In seiner Berufung bekämpfte der Beschwerdeführer die angenommenen Schallpegelwerte und die seiner Meinung nach nicht ausreichenden Entlüftungsverhältnisse und rügte weiters, daß das medizinische Gutachten dem Bescheid nicht beigelegt worden sei, sodaß seine Folgerungen nicht überprüft werden könnten. Insbesondere wurde gerügt, daß sämtliche Schlußfolgerungen in den Gutachten der Sachverständigen rein hypothetische Annahmen darstellten und durch kein Beweisverfahren begründet seien. Durch die Vorschreibung Punkt 13 sei auch nicht ausreichend festgelegt, wie der Blendschutz der Geländer gegenüber seiner Liegenschaft beschaffen sein soll. Zu diesen Ausführungen nahm die Berufungsbehörde dahingehend Stellung, daß die Sachverständigengutachten schlüssig seien und das Gutachten des Amtsarztes zur Beurteilung für die Baubehörde ausreiche, sodaß eine Beigabe des nachgereichten Gutachtens zum Bescheid ohne Bedeutung sei. Die Art und Weise der Ausführung des Blendschutzes sei schließlich Angelegenheit einer Detailplanung bei der Ausführung, wobei mehrere Varianten möglich seien. Die Einhaltung der Auflagen würden bei der Endbeschau von der Baubehörde überprüft.

Auch in seiner Vorstellung rügte der Beschwerdeführer die eingeholten Gutachten und verwies insbesondere darauf, daß ihm das medizinische Gutachten nicht vorgehalten worden sei. Auch die Vorschreibungen bezüglich Blendschutz seien zu allgemein gehalten.

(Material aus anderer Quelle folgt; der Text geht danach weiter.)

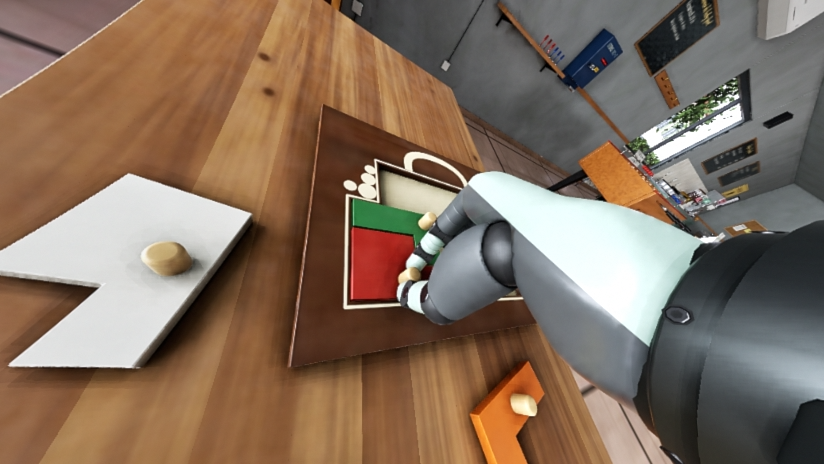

Die belangte Behörde veranlaßte auf Grund dieses Vorbringens Lärmmessungen bezüglich des gegebenen Grundgeräuschpegels, und das zu diesem Zweck erstellte Gutachten wurde dem Beschwerdeführer zur Kenntnis gebracht. Der Beschwerdeführer gab hiezu keine Äußerung ab.

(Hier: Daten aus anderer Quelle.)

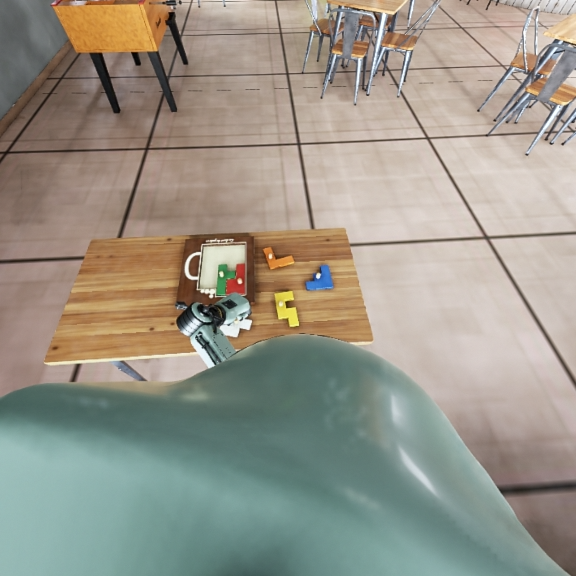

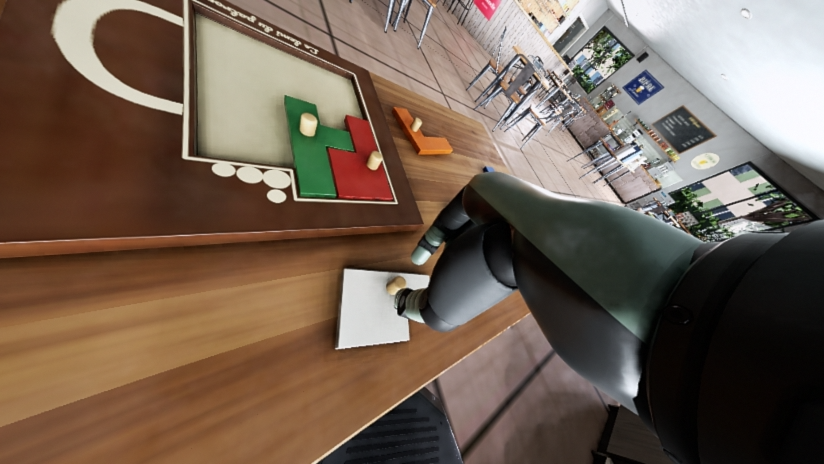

Der Verwaltungsgerichtshof hat in ständiger Rechtsprechung dargetan, daß die Frage, ob eine das örtlich zumutbare Maß übersteigende Belästigung vorliegt, stets der Beantwortung durch einen medizinischen Sachverständigen bedarf (vgl. etwa das Erkenntnis vom 24. März 1987, Zl. 86/05/0132, BauSlg. 892, u. a.). Der Sachverständige hat hiebei insbesondere auch die Frage zu beurteilen, ob etwa die Methode des "äquivalenten Dauerschallpegels" auch dem konkreten Sachverhalt gerecht wird (vgl. etwa das Erkenntnis vom 13. September 1983, Zl. 05/0112/80, BauSlg. 85). Im konkreten Fall hat nun die belangte Behörde zwar das Gutachten des technischen Amtssachverständigen im Zuge des Vorstellungsverfahrens durch Einholung eines weiteren Gutachtens ergänzt, allein das unzureichend gebliebene amtsärztliche Gutachten des erstinstanzlichen Verfahrens wurde nicht ergänzt, ja während des gesamten Verwaltungsverfahrens wurde diese gutächtliche Äußerung dem Beschwerdeführer entgegen der ausdrücklichen Vorschrift des § 45 Abs. 3 AVG 1950 nicht zur Kenntnis gebracht. Damit wurde aber, wie der Beschwerdeführer zu Recht rügt, kein ausreichendes, dem Gesetz entsprechendes Parteiengehör gewährt. Da die belangte Behörde diesen, den Gemeindebehörden unterlaufenen Verfahrensmangel nicht aufgegriffen hat, hat sie ihren Bescheid schon aus diesem Grunde mit inhaltlicher Rechtswidrigkeit belastet.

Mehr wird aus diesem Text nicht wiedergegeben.